Fetal Alcohol Syndrome (FAS) is the most severe diagnosis within the Fetal Alcohol Spectrum Disorders (FASD), a group of conditions that occur in a person whose mother consumed alcohol during pregnancy. A diagnosis of FAS is highly specific and requires meeting four distinct criteria established by major medical and health organizations. The process involves a thorough, multi-disciplinary evaluation to confirm a characteristic pattern of physical, growth, and neurological abnormalities. Meeting all four criteria is necessary to ensure the diagnosis is precise and not mistaken for other conditions with similar symptoms.
Documenting Prenatal Alcohol Exposure
The first step in establishing a diagnosis is documenting the mother’s alcohol consumption during the pregnancy, which is referred to as prenatal alcohol exposure (PAE). While the diagnosis of FAS can sometimes be made even without confirmed PAE if the physical features are fully present, the most definitive diagnosis is made when exposure is known. Documentation relies on obtaining reliable reports of alcohol use, which can include the mother’s self-report, accounts from family members or other credible informants, or existing medical records.
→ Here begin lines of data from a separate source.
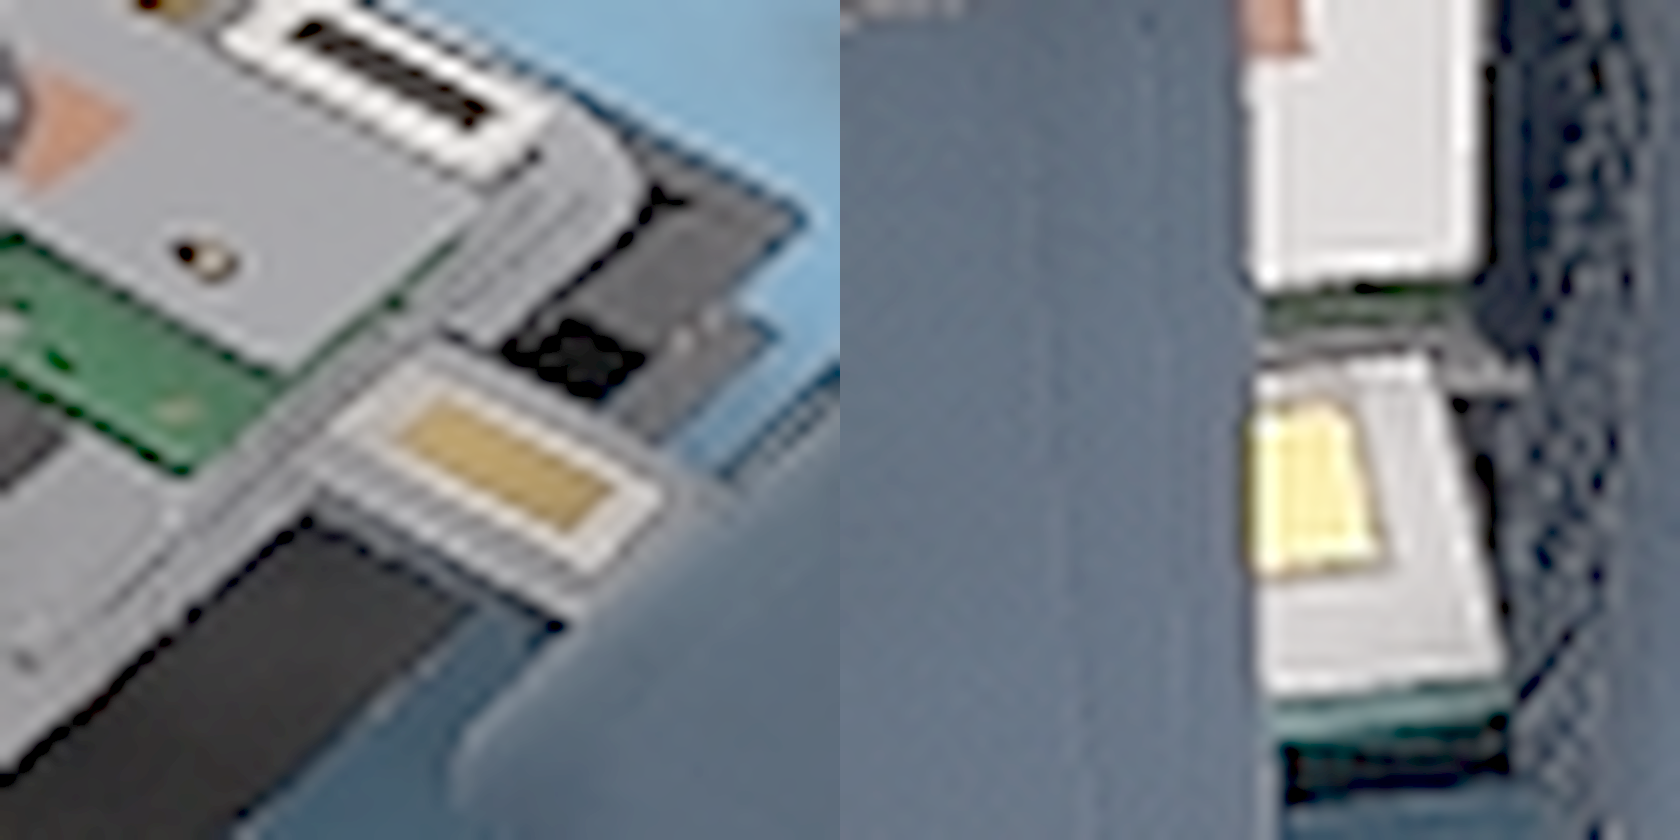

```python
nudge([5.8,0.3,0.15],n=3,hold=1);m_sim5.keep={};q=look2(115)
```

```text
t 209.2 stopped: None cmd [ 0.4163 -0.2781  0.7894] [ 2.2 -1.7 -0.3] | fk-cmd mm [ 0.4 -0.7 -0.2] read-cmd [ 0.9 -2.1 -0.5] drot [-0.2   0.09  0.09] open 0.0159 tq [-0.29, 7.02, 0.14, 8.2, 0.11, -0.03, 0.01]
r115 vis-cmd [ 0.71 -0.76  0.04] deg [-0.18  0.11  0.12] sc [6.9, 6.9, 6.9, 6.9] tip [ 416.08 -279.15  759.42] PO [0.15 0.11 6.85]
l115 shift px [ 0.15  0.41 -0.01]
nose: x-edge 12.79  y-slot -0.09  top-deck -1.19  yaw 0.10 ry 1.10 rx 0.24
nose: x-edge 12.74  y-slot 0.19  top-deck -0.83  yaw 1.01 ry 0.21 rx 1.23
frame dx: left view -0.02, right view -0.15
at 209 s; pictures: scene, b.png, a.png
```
The assessment aims to determine the quantity, frequency, and timing of alcohol use, as these factors influence the severity and type of damage. Heavy alcohol use, particularly binge drinking, is strongly associated with an increased risk of FAS. Clinicians must conduct this history-taking with sensitivity, as admitting to alcohol use during pregnancy can be difficult and stigmatizing. Confirmation of exposure helps distinguish FAS from other disorders that may cause similar features but have different underlying causes.
Specific Facial Characteristics
The second criterion focuses on the presence of a distinct pattern of three specific facial features, which are considered a hallmark of FAS. These dysmorphic features must all be present to meet this part of the diagnostic standard. The first feature is short palpebral fissures, which refers to the small horizontal length of the eye openings.
A second defining feature is a thin vermillion border, which describes a narrow or thin upper lip. The third characteristic is a smooth or flattened philtrum, which is the vertical groove or ridge located between the base of the nose and the upper lip. These three features—short palpebral fissures, thin upper lip, and smooth philtrum—are a unique cluster of physical changes caused by the teratogenic effects of alcohol on the developing face and brain.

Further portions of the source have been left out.